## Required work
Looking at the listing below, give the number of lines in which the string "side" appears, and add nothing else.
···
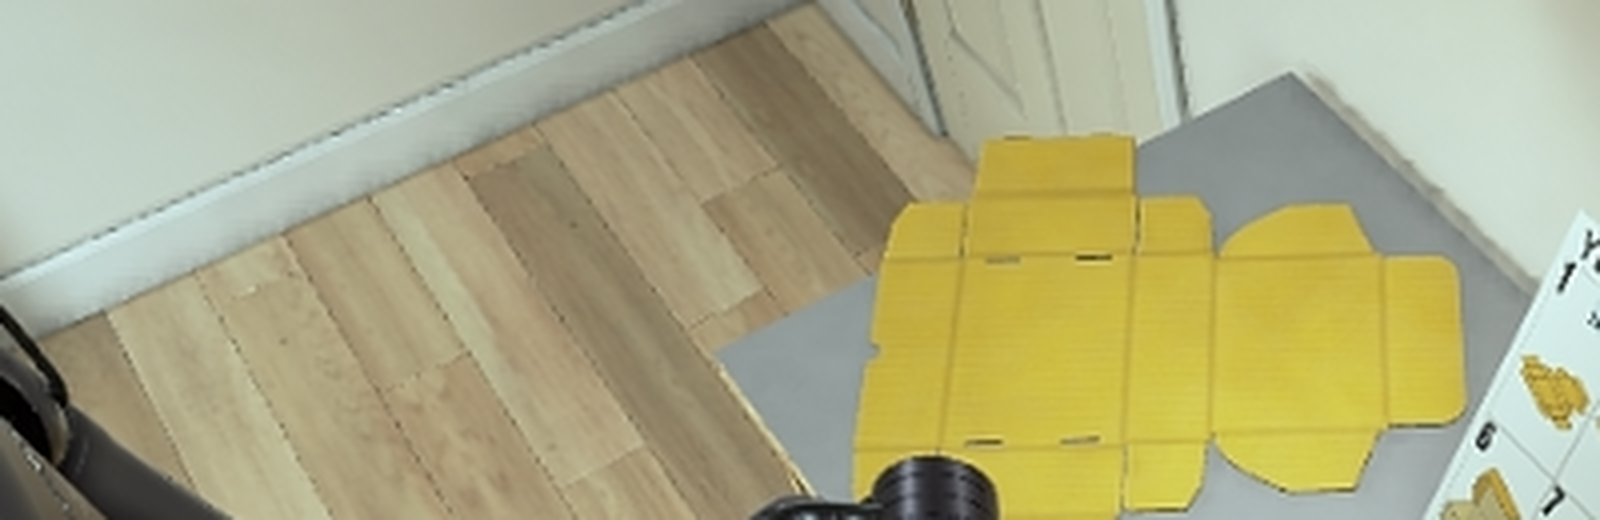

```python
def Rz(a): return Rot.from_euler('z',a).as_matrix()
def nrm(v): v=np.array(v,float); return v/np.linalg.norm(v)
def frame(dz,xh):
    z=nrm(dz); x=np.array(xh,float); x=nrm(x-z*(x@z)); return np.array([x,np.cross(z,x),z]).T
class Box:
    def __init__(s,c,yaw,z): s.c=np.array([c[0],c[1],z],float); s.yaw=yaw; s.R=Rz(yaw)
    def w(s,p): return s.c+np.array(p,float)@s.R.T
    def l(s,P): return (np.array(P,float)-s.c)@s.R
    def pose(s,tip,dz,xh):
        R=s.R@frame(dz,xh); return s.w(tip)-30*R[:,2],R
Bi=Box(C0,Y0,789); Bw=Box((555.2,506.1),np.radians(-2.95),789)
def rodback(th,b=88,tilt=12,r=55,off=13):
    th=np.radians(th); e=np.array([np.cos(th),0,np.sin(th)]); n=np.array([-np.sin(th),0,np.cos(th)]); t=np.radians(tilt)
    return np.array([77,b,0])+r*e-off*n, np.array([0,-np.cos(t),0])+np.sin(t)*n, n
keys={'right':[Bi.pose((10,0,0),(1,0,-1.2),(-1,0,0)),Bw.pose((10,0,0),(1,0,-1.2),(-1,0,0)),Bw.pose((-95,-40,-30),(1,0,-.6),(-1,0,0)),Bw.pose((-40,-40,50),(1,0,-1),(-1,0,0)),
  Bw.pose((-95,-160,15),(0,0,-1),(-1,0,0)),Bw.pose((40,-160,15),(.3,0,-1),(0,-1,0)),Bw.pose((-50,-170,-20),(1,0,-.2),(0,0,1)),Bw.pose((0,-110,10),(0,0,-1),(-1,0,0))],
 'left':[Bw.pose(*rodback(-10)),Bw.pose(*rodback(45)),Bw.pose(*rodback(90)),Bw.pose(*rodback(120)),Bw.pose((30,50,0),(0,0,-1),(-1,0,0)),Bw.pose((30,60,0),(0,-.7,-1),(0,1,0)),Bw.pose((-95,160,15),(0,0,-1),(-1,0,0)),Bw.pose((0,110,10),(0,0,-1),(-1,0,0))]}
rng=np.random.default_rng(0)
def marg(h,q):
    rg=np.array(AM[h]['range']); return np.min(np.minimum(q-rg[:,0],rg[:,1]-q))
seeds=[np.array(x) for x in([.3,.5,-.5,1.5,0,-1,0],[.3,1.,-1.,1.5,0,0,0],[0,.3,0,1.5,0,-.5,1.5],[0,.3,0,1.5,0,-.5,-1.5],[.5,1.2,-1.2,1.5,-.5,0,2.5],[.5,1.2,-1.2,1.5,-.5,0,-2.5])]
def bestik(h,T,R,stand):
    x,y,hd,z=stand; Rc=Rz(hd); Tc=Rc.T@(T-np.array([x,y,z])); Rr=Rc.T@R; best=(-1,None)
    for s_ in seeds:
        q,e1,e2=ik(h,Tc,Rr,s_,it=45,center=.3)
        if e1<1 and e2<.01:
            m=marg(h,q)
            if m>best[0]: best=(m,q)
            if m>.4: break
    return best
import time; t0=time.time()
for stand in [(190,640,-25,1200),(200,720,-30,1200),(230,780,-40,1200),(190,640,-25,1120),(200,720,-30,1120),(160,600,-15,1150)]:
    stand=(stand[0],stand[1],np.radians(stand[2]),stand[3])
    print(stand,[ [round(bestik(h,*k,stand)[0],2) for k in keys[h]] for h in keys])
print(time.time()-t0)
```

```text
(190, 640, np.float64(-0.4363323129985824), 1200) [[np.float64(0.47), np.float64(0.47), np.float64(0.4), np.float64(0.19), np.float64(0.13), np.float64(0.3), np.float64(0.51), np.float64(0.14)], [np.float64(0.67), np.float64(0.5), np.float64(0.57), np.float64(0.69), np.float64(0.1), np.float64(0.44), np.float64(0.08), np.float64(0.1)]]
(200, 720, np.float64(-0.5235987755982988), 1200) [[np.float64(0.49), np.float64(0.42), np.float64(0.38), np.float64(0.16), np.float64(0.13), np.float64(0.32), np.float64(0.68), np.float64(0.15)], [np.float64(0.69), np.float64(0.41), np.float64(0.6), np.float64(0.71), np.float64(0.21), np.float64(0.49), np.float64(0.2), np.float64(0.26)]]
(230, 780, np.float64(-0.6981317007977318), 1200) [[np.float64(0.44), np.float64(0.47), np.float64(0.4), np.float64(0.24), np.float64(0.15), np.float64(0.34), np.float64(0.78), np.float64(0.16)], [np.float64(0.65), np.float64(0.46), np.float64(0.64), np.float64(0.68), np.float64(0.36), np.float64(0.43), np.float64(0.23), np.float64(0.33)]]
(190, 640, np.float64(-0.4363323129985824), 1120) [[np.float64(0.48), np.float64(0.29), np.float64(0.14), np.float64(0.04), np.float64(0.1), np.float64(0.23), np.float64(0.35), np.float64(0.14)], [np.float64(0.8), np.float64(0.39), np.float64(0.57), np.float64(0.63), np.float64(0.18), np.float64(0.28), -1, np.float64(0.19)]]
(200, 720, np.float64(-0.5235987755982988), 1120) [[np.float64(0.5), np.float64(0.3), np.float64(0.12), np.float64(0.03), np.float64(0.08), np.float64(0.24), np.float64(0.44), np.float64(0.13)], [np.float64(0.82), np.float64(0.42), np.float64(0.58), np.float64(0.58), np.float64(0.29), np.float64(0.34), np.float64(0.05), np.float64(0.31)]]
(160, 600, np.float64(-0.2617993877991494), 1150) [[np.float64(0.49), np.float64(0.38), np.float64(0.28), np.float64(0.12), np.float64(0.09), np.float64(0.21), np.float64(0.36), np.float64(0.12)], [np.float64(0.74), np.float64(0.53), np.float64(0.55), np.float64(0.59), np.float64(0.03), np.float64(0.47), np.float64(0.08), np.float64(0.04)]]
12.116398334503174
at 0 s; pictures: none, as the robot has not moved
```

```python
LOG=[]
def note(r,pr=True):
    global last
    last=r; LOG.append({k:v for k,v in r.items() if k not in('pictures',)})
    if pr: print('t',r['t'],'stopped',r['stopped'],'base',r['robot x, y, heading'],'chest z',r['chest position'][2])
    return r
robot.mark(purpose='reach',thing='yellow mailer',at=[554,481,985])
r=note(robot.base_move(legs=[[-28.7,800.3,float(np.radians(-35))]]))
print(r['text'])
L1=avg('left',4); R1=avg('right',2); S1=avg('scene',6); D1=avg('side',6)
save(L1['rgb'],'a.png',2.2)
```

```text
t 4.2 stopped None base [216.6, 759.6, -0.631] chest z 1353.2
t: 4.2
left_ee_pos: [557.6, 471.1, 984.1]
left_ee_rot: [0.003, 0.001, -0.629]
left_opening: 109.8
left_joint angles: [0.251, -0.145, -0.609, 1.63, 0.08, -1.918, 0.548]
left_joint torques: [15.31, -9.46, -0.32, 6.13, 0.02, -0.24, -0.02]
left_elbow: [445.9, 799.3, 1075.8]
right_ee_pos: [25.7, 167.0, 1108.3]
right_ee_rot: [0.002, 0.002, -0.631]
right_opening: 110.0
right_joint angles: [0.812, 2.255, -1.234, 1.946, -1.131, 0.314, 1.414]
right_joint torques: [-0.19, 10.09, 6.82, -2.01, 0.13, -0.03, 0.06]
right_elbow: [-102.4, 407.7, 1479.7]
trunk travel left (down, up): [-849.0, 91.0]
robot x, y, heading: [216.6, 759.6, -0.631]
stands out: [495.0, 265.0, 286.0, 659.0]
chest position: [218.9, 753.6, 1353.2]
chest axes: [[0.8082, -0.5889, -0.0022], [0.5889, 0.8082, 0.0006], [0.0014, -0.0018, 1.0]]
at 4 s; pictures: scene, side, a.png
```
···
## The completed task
2